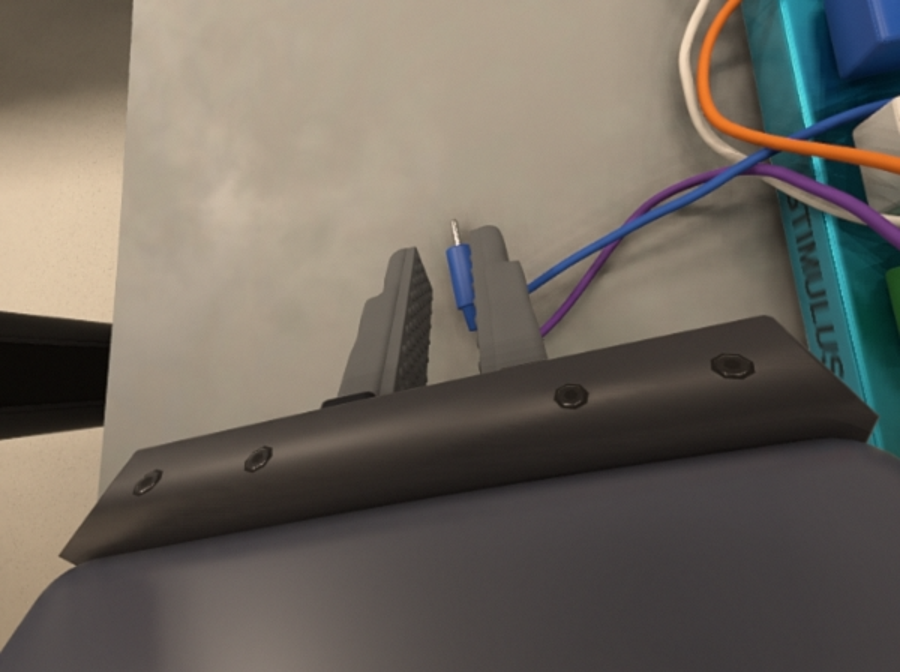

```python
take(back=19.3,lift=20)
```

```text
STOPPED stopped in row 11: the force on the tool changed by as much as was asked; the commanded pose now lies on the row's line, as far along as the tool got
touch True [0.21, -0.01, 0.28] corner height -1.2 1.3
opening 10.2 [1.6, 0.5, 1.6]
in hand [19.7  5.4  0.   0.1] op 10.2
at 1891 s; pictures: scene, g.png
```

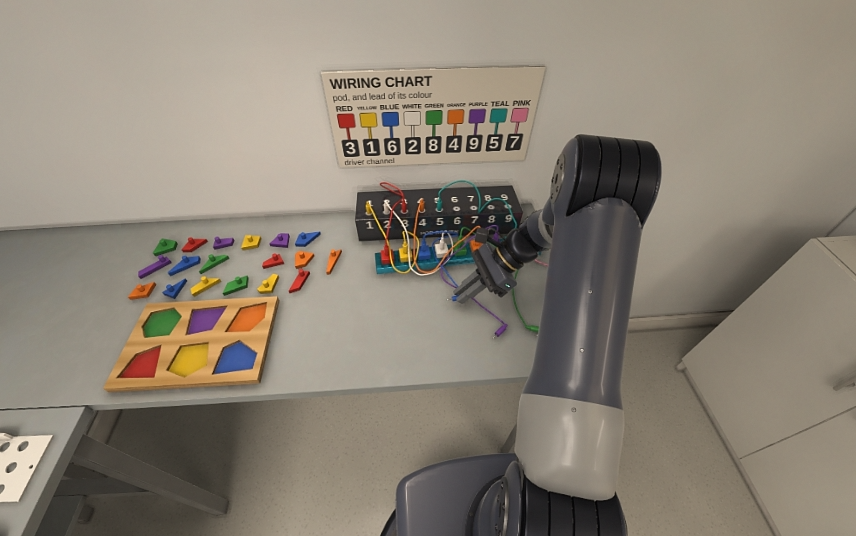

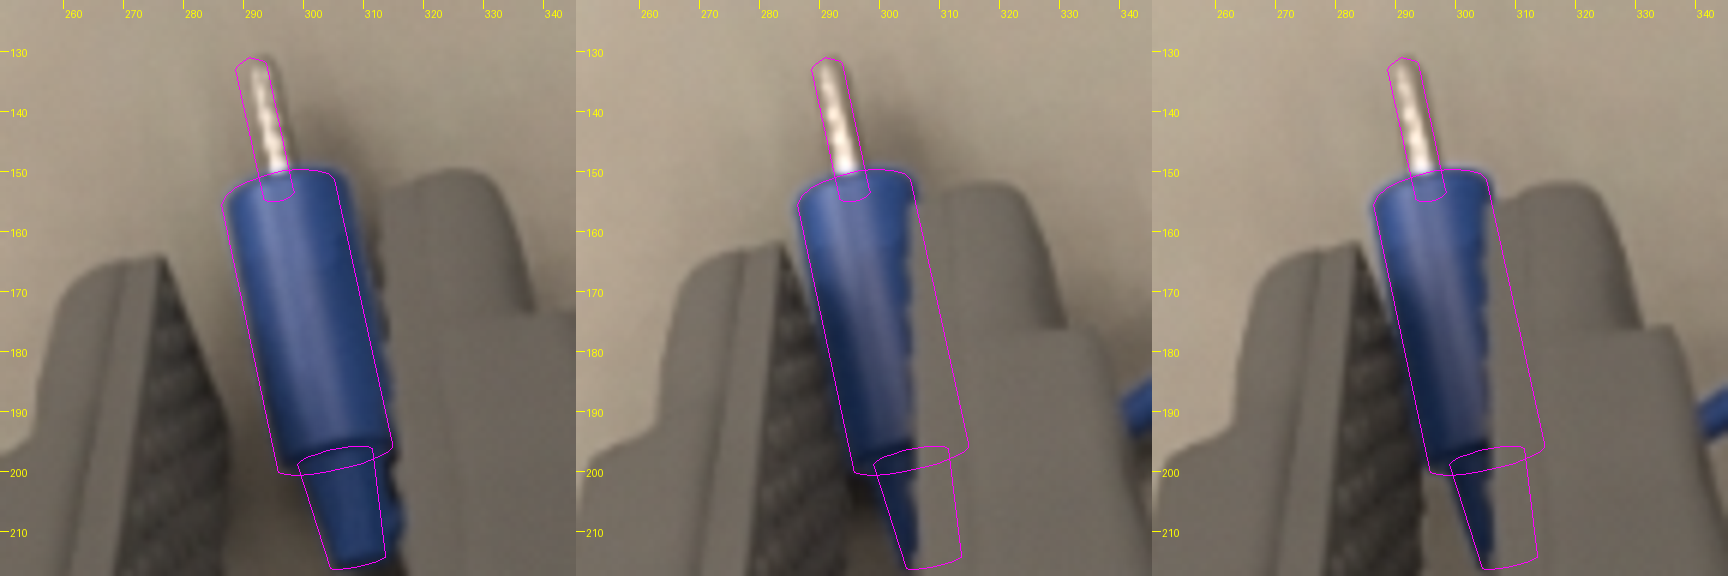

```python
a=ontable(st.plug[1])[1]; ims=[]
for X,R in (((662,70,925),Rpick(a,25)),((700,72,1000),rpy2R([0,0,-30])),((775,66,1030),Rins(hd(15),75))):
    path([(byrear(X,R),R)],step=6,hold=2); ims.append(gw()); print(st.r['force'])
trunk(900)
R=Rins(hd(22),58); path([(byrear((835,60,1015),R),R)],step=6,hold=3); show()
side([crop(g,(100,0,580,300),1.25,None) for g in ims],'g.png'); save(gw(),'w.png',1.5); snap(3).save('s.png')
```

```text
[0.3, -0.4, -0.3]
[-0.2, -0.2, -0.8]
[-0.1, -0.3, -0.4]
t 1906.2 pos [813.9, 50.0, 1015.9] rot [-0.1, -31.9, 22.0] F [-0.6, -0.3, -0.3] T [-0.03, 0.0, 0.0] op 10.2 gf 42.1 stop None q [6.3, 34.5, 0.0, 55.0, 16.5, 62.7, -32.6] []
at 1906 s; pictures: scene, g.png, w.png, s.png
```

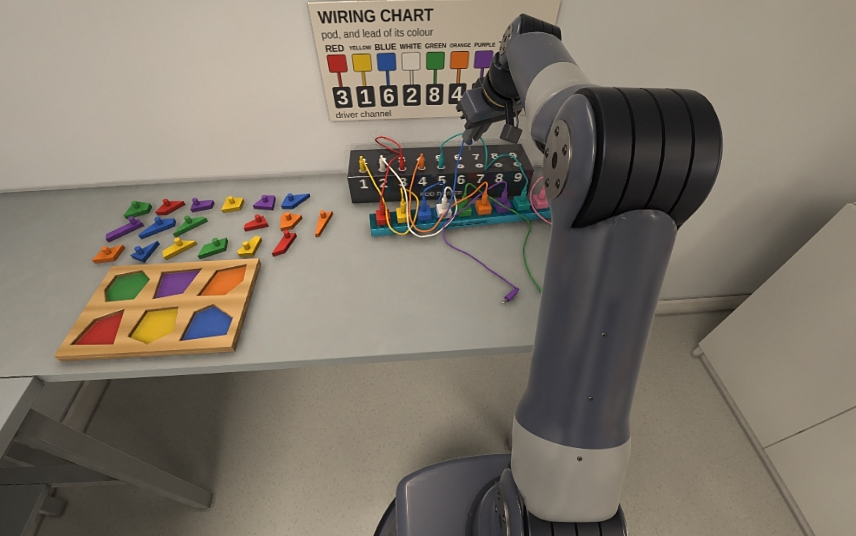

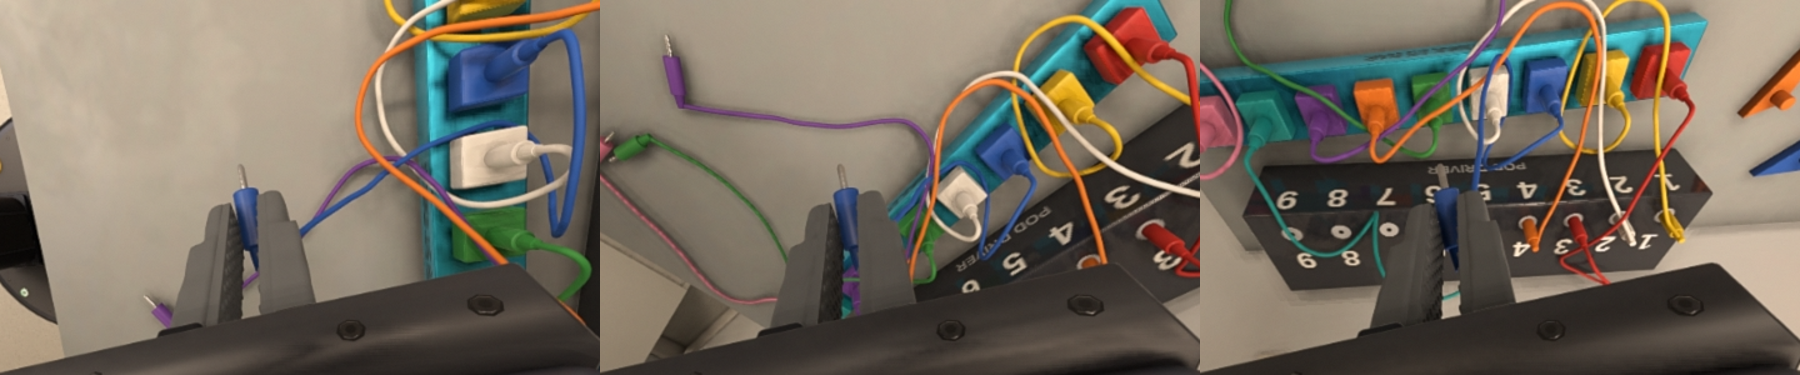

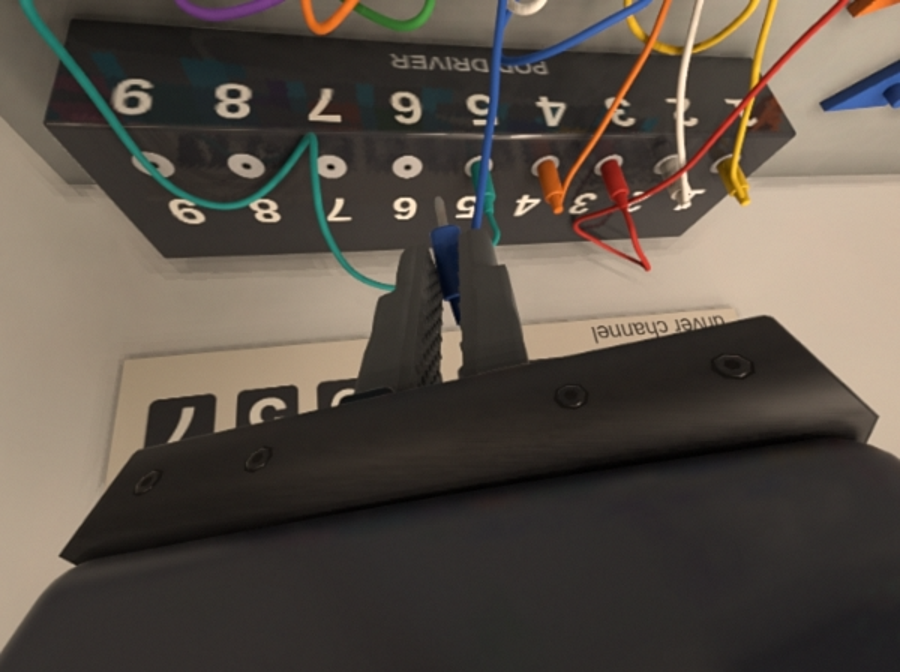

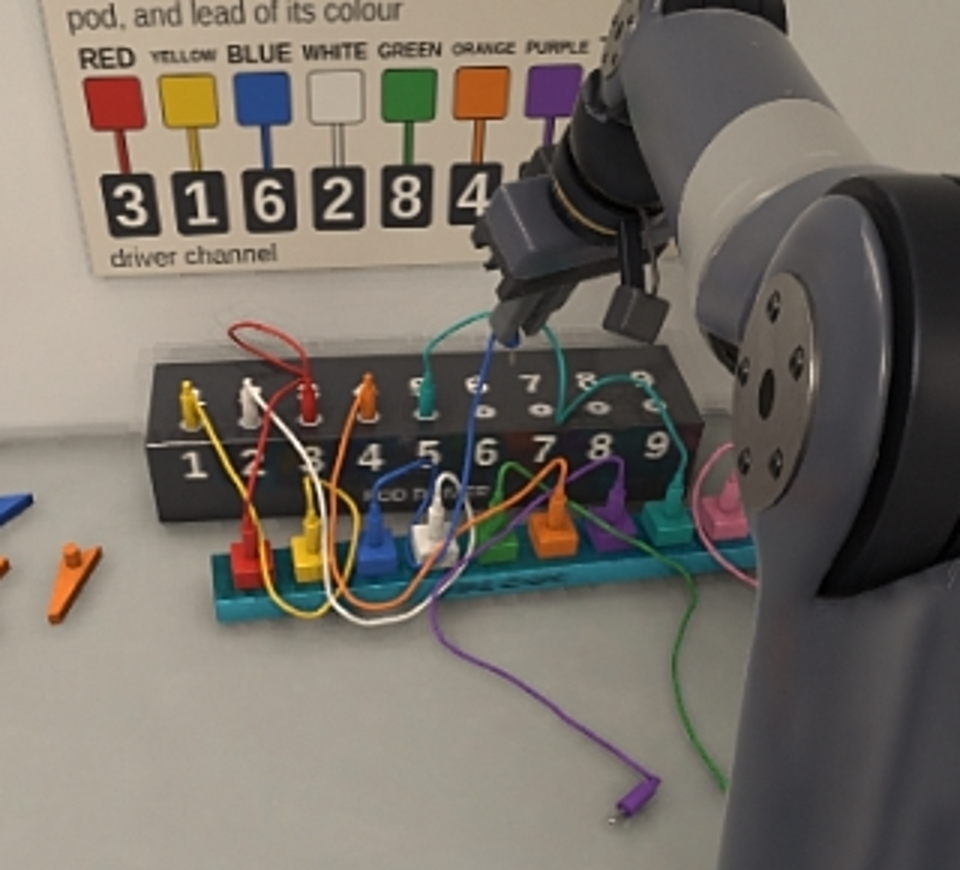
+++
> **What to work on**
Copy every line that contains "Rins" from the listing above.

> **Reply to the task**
for X,R in (((662,70,925),Rpick(a,25)),((700,72,1000),rpy2R([0,0,-30])),((775,66,1030),Rins(hd(15),75))):
R=Rins(hd(22),58); path([(byrear((835,60,1015),R),R)],step=6,hold=3); show()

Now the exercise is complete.